Afin de mieux comprendre la procédure, dans une étude publié en 2018 dans Applied Animal Behavior Science, les chercheurs ont investigué l’effet d’une exposition à des tissus imprégnés de 5 gouttes d’huiles essentielles, une à chaque coin du tissus et une au centre. La préparation du tissu est effectuée 60 minutes avant l’exposition et conservée dans un sac plastique propre avant utilisation pour éviter toutes contaminations olfactives. Ainsi, les chiens ont été exposés à chaque odeur 2h par jour sur 3 jours consécutifs, avec deux jours d’intervalles entre les différentes odeurs (conditions). Le tissu est proposé de telle sorte que le chien puisse toucher et interagir avec le tissu.

Le choix du temps d’exposition s’est aussi fait en fonction de l’emploi du temps des animaux du refuge où s’est déroulée l’expérience. L’exposition a été faite de manière à ne pas se dérouler aux périodes où les animaux sont sortis pour une promenade ni lorsque leurs boxes sont nettoyés.

Ainsi, les résultats de cette étude montrent que les animaux, lorsqu’ils sont exposés à des odeurs de vanille, gingembre, noix de coco et valériane, sont plus calmes et moins stressés que lorsqu’ils ne sont exposés qu’au tissu seul.

Ce protocole représente donc une piste intéressante pour améliorer les conditions des animaux dans les refuges, notamment en diminuant leur stress .

Ce qui est d’autant plus marquant, c’est que ces résultats ont été observés aussi bien en l’absence qu’en présence de visiteurs dans le refuge. Ce point est donc intéressant pour le succès des adoptions.

Dans une revue publiée la même année, il est suggéré que les stimulations sensorielles apaisantes, d’ordre générale (olfactive et auditive principalement), pourraient présenter de nombreux avantages notamment durant la période de transition refuge – maison de l’adoptant.

L’utilisation de stimulus apaisant durant la période de transition entre le refuge et la maison de l’accueillant pourrait constituer une piste intéressante à explorer concernant le succès de l’adoption. Généralement, la première semaine d’adoption représente une période critique durant laquelle les chiens peuvent être renvoyé au refuge pour cause de destruction, vocalisation importante, hyper-vigilance etc..

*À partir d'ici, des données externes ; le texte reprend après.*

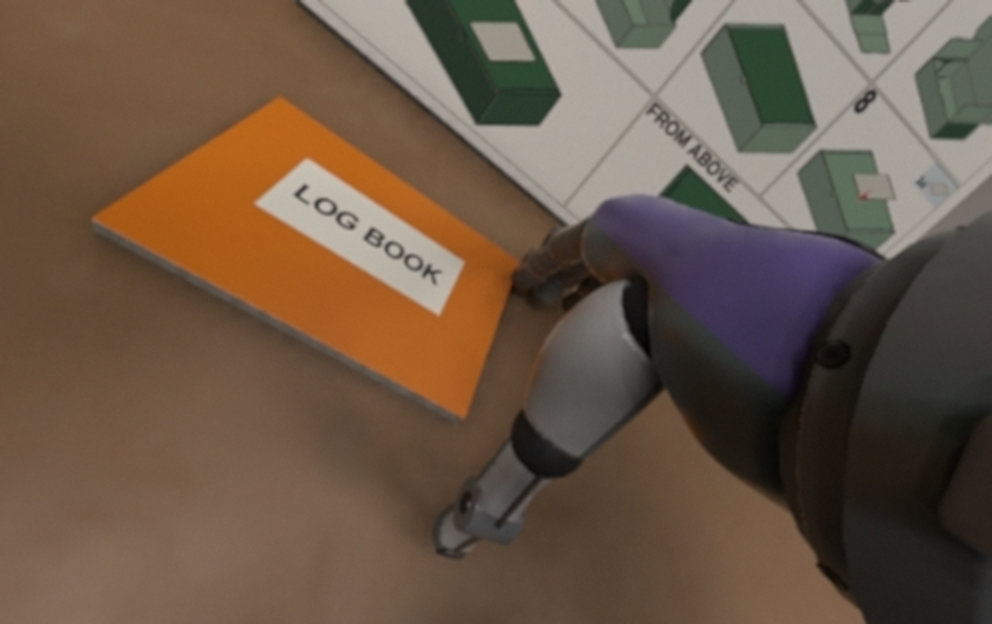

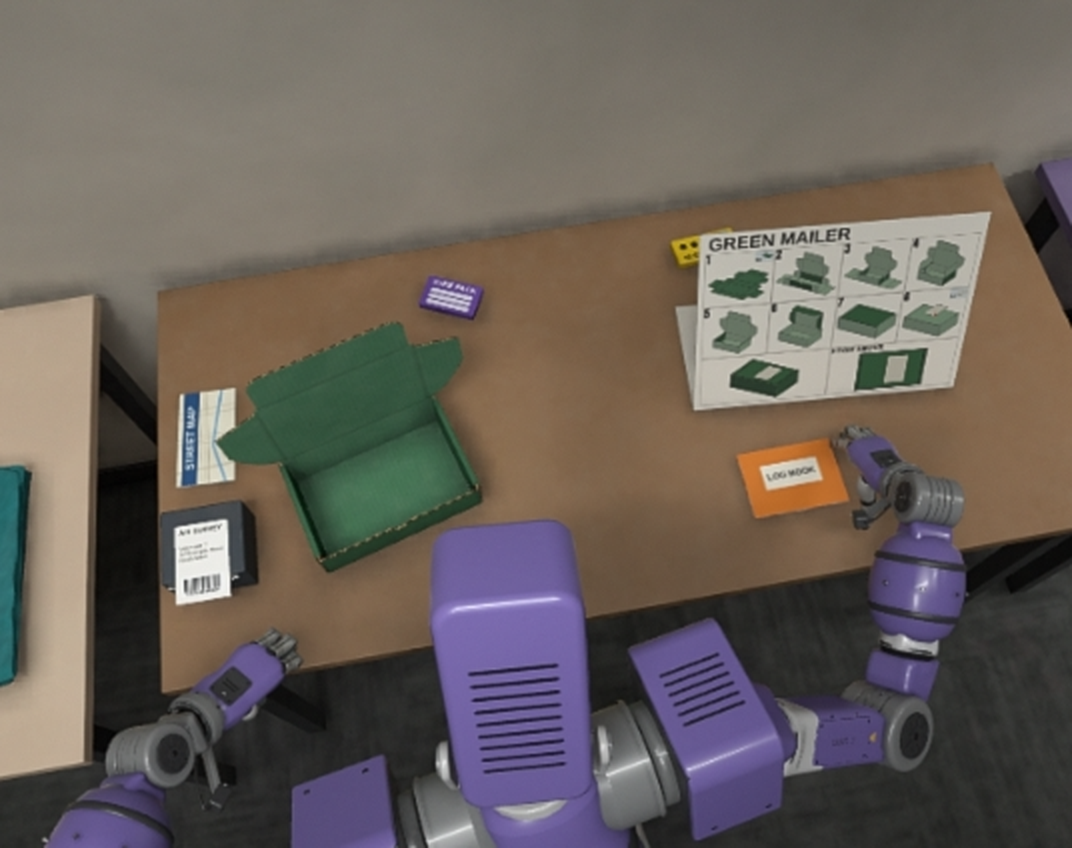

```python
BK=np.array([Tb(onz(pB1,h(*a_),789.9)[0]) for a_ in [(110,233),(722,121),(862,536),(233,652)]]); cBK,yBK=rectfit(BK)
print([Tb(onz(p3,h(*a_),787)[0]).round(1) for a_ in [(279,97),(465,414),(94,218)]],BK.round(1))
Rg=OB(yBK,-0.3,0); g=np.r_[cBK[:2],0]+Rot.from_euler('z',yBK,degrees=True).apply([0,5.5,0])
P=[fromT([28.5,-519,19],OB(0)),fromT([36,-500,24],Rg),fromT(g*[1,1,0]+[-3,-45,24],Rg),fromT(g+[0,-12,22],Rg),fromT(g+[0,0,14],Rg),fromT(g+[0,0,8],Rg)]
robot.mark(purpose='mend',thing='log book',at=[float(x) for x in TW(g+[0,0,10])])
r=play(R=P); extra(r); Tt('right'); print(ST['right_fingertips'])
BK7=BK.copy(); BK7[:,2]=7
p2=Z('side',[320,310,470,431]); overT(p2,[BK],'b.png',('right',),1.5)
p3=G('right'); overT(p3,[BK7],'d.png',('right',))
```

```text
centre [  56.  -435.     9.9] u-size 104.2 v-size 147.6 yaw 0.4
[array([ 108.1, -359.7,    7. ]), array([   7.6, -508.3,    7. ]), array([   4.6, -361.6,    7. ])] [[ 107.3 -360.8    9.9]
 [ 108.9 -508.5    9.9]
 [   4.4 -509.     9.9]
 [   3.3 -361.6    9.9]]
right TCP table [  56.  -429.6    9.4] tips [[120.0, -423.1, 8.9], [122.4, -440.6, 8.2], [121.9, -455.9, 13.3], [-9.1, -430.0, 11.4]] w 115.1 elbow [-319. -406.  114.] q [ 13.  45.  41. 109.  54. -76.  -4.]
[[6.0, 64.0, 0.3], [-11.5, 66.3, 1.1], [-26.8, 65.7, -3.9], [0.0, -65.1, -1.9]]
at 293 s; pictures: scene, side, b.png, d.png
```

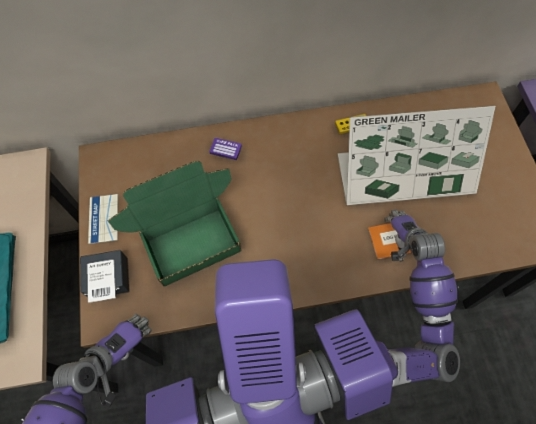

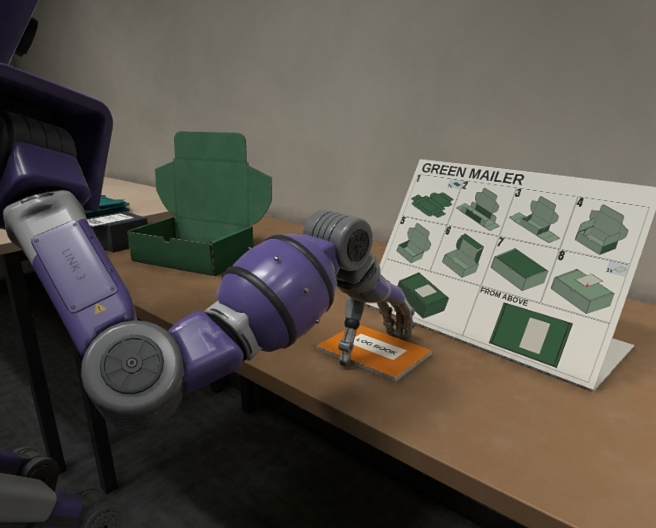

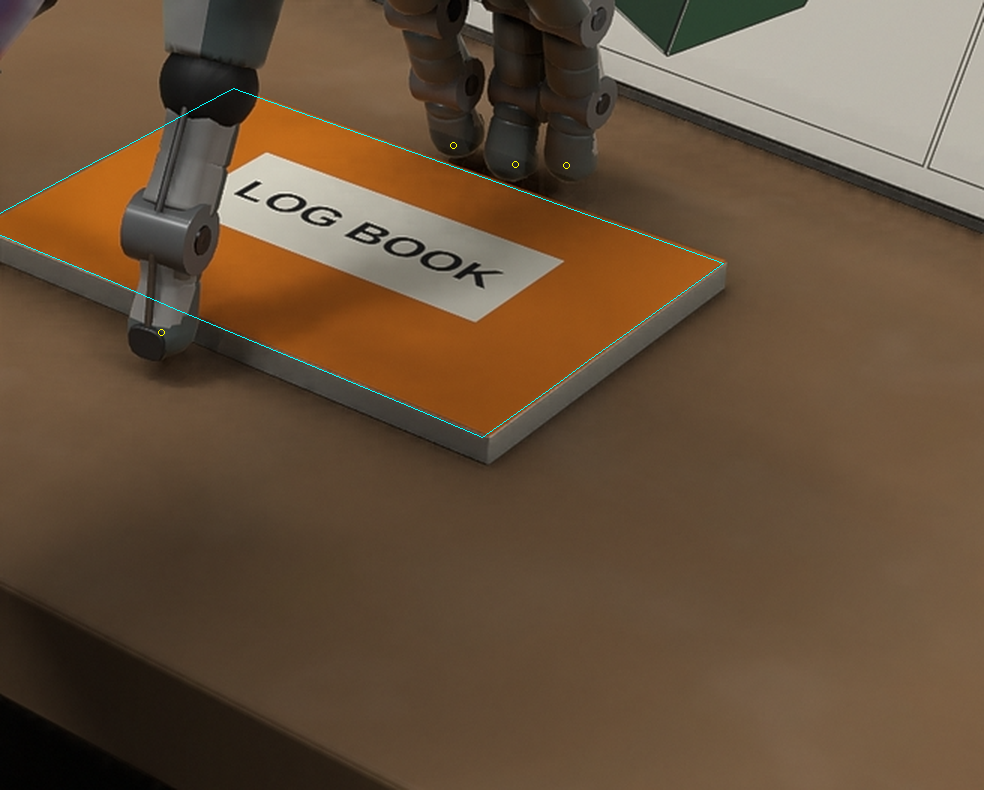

Sans être complètement établi, car de nombreux points et questionnements restent encore en suspens quant à l’efficacité de ce type d’approche, notamment en raison du faible nombre d’étude sur le sujet, l’enrichissement olfactif représente aujourd’hui une piste intéressante et abordable en terme d’investissement économique et humain afin d’améliorer le bien-être des animaux en refuge.

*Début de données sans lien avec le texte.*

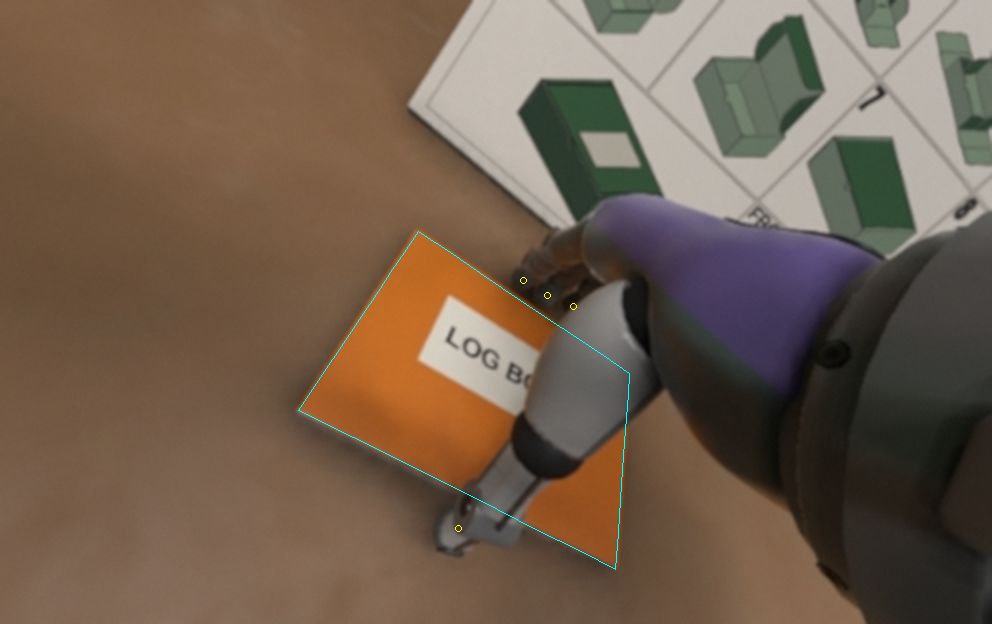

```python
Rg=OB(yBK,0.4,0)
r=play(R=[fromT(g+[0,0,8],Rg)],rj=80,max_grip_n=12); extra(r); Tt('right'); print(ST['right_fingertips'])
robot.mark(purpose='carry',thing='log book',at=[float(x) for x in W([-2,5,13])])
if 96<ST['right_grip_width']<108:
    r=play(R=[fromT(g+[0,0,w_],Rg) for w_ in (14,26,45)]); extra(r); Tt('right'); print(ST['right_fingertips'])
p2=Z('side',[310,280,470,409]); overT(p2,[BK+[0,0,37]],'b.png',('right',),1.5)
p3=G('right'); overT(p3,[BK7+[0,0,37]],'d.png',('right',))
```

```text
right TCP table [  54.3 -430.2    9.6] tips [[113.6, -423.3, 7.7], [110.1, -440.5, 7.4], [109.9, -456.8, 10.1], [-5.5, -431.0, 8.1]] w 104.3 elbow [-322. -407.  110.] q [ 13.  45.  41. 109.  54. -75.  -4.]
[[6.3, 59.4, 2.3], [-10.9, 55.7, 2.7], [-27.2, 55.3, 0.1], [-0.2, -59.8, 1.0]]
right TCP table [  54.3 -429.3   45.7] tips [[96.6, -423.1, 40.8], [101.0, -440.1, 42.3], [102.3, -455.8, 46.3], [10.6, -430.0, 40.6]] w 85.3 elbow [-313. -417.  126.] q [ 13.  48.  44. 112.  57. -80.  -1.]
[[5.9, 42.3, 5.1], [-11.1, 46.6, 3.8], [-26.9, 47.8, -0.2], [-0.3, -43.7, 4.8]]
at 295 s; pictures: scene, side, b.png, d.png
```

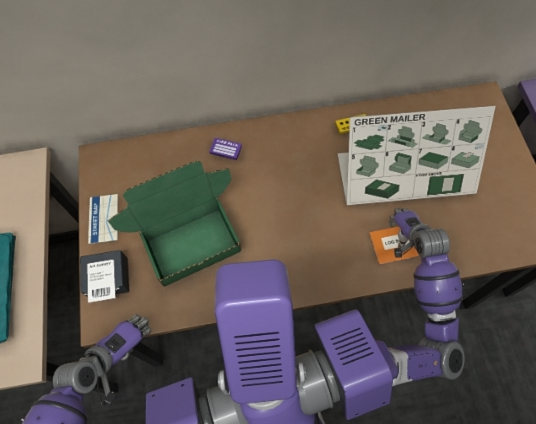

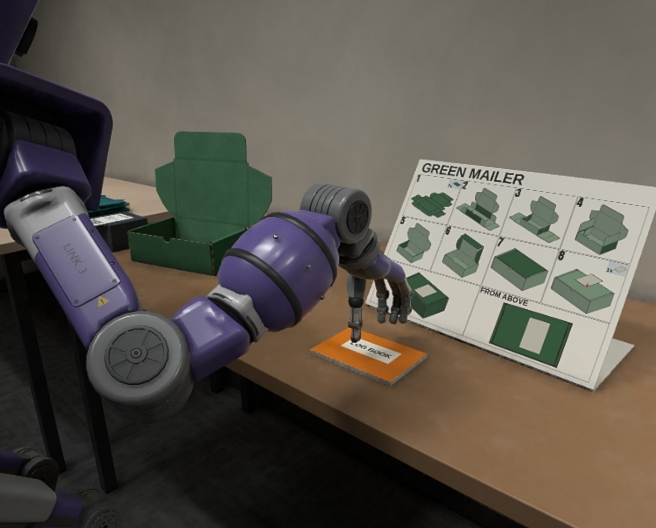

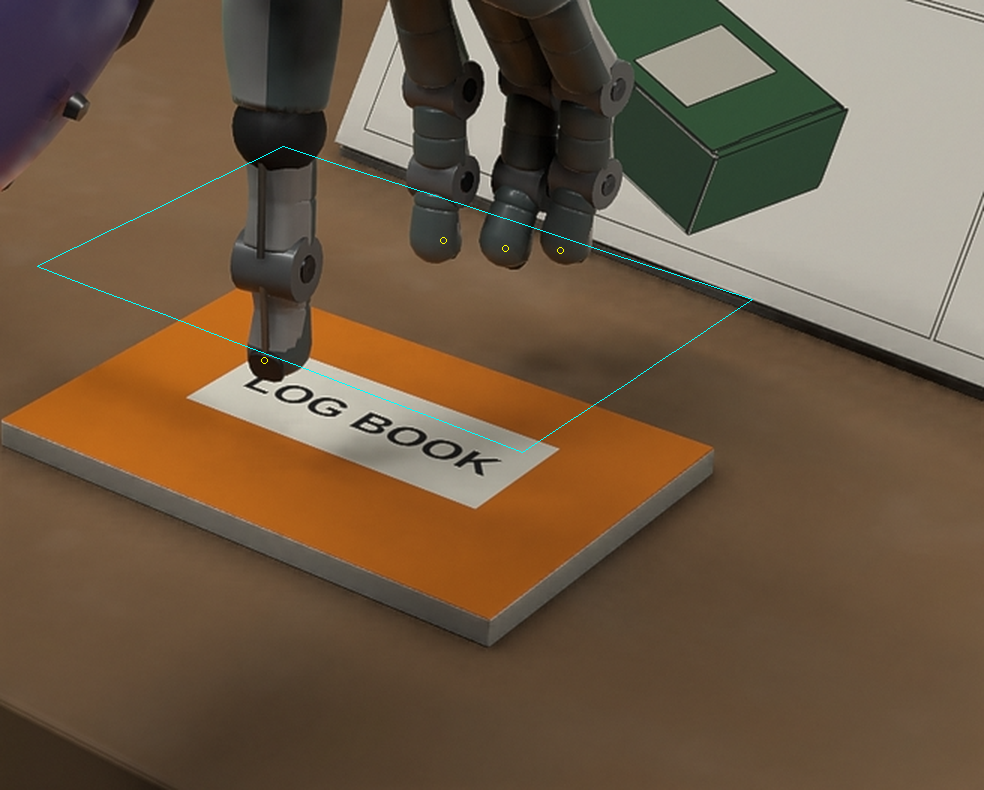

Cependant, il reste important de vérifier les préférences de chacun avant d’intégrer une nouvelle odeur, car les goûts des uns ne font pas ceux des autres.

Bibliographie :

Lynne Graham, Deborah L.Wells and Peter G.Hepper, The influence of olfactory stimulation on the behaviour of dogs housed in a rescue shelter Applied Animal Behaviour Science, Applied Animal Behaviour Science 91 (2005) 143-153

Johnathan Binks, Sienna Taylor, Alison Wills, V. Tamara Montrose, The behavioural effects of olfactory stimulation on dogs at a rescue shelter, Applied Animal Behaviour Science 202 (2018) 69–76

Giacomo Riggio, A review on the effects of sensory stimulation in shleter dogs, Dog Bheavior, 2018-1, 25-35.